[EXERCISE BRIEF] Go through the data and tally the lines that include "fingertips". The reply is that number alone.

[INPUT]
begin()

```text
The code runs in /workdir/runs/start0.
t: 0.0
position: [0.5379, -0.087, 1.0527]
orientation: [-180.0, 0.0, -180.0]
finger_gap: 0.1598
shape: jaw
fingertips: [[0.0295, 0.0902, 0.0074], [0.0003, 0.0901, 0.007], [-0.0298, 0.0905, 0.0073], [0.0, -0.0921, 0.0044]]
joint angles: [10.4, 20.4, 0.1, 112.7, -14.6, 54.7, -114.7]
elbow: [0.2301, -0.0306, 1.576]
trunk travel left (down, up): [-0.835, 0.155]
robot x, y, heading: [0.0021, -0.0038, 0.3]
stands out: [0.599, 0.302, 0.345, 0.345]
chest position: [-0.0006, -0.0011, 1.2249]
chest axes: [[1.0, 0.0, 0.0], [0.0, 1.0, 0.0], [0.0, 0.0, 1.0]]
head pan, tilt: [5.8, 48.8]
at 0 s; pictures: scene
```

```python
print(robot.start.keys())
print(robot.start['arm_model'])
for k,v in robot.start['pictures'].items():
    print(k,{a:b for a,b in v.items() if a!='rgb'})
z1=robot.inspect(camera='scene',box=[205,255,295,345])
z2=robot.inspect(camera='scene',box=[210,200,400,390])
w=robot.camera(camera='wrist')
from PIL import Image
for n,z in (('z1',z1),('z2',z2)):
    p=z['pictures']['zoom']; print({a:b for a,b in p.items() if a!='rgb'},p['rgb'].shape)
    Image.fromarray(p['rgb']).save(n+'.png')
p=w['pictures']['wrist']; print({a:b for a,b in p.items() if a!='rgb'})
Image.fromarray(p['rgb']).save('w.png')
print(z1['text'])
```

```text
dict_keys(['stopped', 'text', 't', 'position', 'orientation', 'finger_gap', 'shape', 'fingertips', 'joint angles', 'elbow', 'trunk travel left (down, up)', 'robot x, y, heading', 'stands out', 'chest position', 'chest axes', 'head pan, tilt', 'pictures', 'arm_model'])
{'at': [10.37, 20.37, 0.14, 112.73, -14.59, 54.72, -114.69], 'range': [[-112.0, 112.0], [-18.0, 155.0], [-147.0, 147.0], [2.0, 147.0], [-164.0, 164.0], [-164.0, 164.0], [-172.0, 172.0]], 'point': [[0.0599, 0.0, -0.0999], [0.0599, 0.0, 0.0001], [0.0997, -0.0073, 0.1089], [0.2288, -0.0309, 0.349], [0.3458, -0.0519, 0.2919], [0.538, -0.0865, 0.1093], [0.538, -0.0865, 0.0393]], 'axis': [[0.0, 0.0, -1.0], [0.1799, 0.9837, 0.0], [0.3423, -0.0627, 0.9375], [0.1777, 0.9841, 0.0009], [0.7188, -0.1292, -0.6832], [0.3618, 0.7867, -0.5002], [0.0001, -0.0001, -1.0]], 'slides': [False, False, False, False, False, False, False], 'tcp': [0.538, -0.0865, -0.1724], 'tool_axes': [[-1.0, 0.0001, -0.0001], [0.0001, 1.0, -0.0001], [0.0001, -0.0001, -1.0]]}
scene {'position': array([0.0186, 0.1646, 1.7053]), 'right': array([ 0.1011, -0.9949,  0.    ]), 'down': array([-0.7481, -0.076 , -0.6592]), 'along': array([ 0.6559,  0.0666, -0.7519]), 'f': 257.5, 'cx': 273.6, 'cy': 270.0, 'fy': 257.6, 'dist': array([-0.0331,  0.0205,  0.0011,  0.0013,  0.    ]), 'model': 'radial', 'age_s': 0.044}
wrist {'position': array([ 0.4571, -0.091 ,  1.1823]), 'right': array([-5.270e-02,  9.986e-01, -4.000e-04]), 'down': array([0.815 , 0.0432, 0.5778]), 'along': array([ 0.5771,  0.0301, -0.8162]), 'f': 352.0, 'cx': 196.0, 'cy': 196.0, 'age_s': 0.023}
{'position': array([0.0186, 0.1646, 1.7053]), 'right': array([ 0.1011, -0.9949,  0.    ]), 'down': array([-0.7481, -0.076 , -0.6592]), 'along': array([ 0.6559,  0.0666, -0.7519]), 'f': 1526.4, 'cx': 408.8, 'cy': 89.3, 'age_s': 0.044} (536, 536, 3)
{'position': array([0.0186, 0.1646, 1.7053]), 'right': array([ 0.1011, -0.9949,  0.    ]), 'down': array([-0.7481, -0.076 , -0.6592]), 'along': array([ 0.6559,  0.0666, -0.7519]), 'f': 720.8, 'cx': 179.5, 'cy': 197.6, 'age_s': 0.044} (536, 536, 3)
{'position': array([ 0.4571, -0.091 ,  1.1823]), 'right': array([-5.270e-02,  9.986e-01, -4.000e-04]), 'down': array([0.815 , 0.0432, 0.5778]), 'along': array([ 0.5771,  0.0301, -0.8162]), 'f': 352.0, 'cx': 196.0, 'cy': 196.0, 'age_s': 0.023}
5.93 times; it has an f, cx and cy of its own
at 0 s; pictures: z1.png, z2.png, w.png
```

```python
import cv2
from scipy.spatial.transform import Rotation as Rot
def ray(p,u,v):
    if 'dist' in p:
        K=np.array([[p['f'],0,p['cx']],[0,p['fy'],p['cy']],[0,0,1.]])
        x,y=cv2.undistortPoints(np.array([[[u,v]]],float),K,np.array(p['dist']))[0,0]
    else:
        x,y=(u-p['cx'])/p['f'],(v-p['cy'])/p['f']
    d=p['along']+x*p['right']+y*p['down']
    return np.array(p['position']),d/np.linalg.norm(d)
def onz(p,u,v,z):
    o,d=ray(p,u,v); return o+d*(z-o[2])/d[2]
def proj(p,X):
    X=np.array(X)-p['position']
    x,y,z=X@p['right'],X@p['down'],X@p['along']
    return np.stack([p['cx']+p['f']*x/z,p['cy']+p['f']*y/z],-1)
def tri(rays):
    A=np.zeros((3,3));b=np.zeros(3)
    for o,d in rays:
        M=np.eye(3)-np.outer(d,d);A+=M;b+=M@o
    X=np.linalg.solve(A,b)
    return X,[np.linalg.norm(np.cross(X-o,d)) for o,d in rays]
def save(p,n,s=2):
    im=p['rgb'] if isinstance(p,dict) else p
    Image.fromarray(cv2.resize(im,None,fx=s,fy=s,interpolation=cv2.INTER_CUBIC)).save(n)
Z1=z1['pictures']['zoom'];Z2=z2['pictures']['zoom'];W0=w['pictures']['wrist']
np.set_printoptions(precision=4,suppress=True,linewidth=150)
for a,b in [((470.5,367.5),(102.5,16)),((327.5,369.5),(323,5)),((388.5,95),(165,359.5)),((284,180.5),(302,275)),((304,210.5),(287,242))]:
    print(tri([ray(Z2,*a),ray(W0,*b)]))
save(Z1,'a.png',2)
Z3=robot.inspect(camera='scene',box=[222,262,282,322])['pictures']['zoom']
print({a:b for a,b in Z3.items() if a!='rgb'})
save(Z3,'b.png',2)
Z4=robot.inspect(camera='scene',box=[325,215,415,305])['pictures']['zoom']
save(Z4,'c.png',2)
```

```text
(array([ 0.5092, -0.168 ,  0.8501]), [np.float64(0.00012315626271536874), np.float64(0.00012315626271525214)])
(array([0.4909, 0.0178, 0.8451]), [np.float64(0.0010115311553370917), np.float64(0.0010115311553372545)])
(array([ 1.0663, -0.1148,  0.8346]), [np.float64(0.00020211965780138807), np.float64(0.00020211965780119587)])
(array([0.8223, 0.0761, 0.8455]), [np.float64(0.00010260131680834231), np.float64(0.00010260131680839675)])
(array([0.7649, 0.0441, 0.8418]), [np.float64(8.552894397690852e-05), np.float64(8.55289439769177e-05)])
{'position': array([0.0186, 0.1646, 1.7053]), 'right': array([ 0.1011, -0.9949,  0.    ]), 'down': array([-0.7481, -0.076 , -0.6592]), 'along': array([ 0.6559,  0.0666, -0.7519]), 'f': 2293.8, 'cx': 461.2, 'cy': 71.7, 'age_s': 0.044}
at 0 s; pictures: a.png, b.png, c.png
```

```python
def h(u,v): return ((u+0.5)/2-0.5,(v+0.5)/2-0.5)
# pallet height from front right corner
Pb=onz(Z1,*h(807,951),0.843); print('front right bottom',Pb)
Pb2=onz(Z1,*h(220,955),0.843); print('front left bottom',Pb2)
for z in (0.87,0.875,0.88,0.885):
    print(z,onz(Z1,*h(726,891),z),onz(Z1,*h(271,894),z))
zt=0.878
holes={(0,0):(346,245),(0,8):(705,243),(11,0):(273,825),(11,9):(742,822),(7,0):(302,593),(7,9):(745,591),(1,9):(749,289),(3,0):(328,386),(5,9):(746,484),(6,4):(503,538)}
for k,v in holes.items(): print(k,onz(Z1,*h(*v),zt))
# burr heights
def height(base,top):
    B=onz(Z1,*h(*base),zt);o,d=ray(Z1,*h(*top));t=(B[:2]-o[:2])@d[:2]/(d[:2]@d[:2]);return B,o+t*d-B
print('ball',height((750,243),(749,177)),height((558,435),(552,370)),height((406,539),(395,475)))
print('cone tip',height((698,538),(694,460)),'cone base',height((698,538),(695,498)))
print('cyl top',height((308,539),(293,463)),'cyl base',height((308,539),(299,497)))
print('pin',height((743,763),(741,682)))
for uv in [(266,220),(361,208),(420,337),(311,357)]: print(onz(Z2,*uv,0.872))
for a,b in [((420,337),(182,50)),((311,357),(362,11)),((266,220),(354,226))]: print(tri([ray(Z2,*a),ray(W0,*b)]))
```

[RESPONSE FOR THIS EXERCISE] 2